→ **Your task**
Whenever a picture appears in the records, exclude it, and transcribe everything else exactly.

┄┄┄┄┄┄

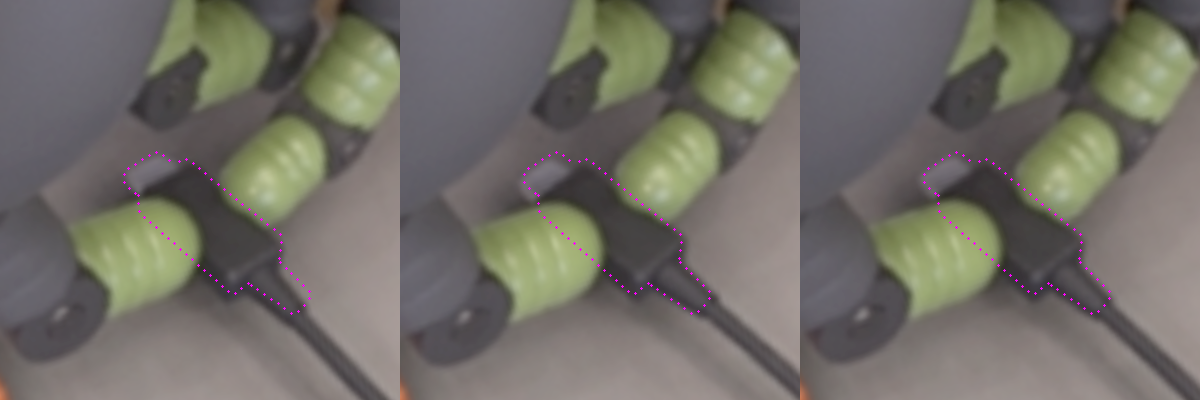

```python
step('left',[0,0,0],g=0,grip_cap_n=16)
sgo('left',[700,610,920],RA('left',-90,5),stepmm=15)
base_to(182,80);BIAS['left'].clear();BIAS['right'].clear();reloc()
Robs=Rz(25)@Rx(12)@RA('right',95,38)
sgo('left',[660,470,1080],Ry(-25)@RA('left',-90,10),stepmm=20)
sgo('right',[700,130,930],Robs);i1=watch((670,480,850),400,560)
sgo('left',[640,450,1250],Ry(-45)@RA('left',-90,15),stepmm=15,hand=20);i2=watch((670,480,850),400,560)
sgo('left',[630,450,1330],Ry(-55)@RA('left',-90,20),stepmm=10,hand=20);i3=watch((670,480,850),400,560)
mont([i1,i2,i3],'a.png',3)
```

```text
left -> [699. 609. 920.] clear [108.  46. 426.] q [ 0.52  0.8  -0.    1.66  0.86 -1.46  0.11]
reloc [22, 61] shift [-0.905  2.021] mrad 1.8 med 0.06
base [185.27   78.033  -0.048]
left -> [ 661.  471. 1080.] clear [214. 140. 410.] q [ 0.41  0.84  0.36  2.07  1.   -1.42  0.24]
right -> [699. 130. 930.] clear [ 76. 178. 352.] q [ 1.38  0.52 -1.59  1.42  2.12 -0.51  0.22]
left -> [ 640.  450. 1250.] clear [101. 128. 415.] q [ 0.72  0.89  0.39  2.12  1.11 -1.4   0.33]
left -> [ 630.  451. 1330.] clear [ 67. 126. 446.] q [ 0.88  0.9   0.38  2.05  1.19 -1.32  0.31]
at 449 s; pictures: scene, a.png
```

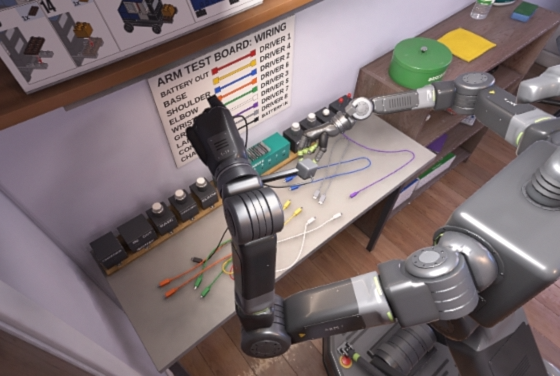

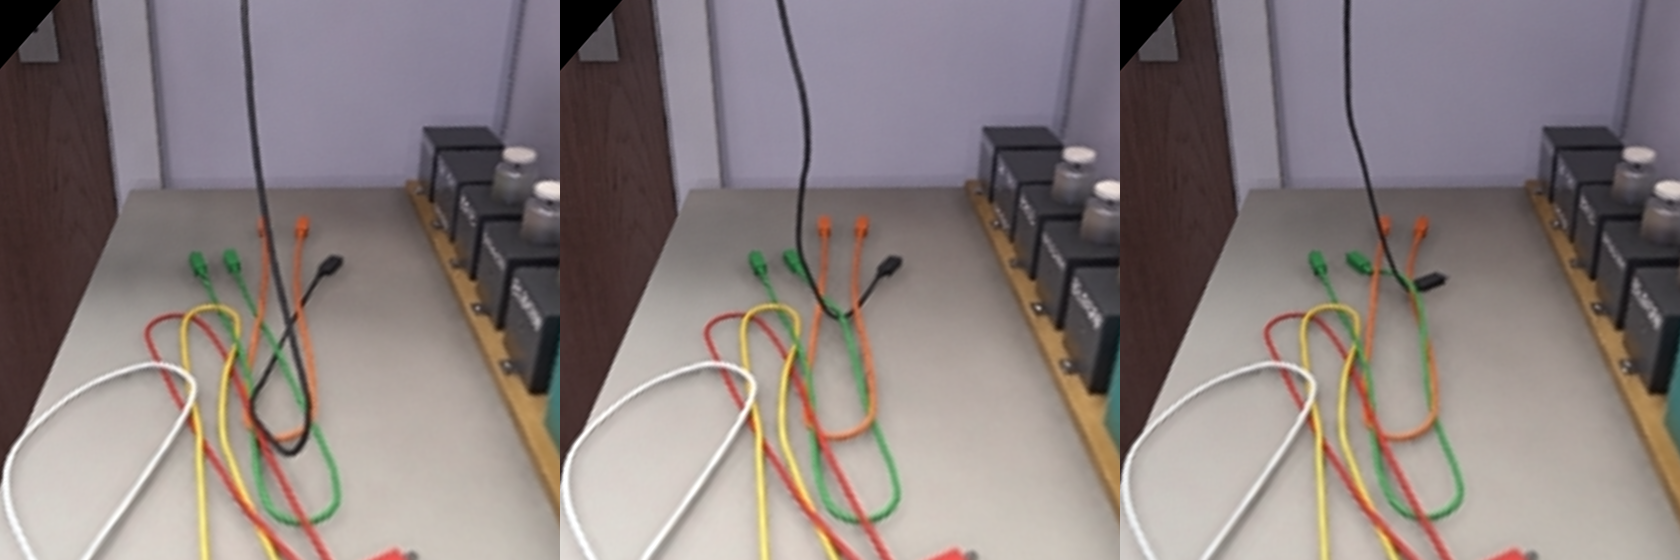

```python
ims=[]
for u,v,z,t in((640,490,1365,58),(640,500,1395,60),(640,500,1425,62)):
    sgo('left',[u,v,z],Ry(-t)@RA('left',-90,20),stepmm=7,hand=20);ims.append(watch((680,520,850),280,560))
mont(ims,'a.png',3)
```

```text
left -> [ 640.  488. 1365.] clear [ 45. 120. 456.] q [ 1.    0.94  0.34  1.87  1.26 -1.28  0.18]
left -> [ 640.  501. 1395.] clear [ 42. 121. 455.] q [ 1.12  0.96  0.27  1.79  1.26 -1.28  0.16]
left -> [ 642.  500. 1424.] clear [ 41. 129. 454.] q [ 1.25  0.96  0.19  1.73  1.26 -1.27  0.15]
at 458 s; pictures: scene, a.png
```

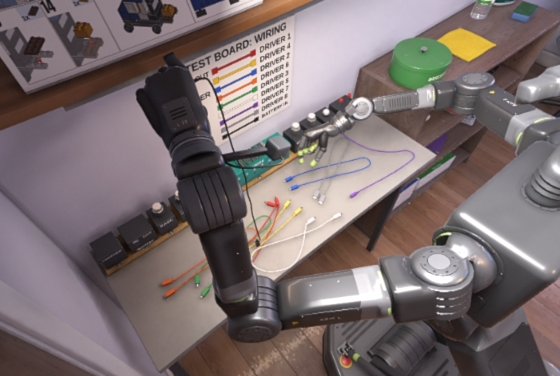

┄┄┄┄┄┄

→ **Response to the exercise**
```python
step('left',[0,0,0],g=0,grip_cap_n=16)
sgo('left',[700,610,920],RA('left',-90,5),stepmm=15)
base_to(182,80);BIAS['left'].clear();BIAS['right'].clear();reloc()
Robs=Rz(25)@Rx(12)@RA('right',95,38)
sgo('left',[660,470,1080],Ry(-25)@RA('left',-90,10),stepmm=20)
sgo('right',[700,130,930],Robs);i1=watch((670,480,850),400,560)
sgo('left',[640,450,1250],Ry(-45)@RA('left',-90,15),stepmm=15,hand=20);i2=watch((670,480,850),400,560)
sgo('left',[630,450,1330],Ry(-55)@RA('left',-90,20),stepmm=10,hand=20);i3=watch((670,480,850),400,560)
mont([i1,i2,i3],'a.png',3)
```

```text
left -> [699. 609. 920.] clear [108.  46. 426.] q [ 0.52  0.8  -0.    1.66  0.86 -1.46  0.11]
reloc [22, 61] shift [-0.905  2.021] mrad 1.8 med 0.06
base [185.27   78.033  -0.048]
left -> [ 661.  471. 1080.] clear [214. 140. 410.] q [ 0.41  0.84  0.36  2.07  1.   -1.42  0.24]
right -> [699. 130. 930.] clear [ 76. 178. 352.] q [ 1.38  0.52 -1.59  1.42  2.12 -0.51  0.22]
left -> [ 640.  450. 1250.] clear [101. 128. 415.] q [ 0.72  0.89  0.39  2.12  1.11 -1.4   0.33]
left -> [ 630.  451. 1330.] clear [ 67. 126. 446.] q [ 0.88  0.9   0.38  2.05  1.19 -1.32  0.31]
at 449 s; pictures: scene, a.png
```



```python
ims=[]
for u,v,z,t in((640,490,1365,58),(640,500,1395,60),(640,500,1425,62)):
    sgo('left',[u,v,z],Ry(-t)@RA('left',-90,20),stepmm=7,hand=20);ims.append(watch((680,520,850),280,560))
mont(ims,'a.png',3)
```

```text
left -> [ 640.  488. 1365.] clear [ 45. 120. 456.] q [ 1.    0.94  0.34  1.87  1.26 -1.28  0.18]
left -> [ 640.  501. 1395.] clear [ 42. 121. 455.] q [ 1.12  0.96  0.27  1.79  1.26 -1.28  0.16]
left -> [ 642.  500. 1424.] clear [ 41. 129. 454.] q [ 1.25  0.96  0.19  1.73  1.26 -1.27  0.15]
at 458 s; pictures: scene, a.png
```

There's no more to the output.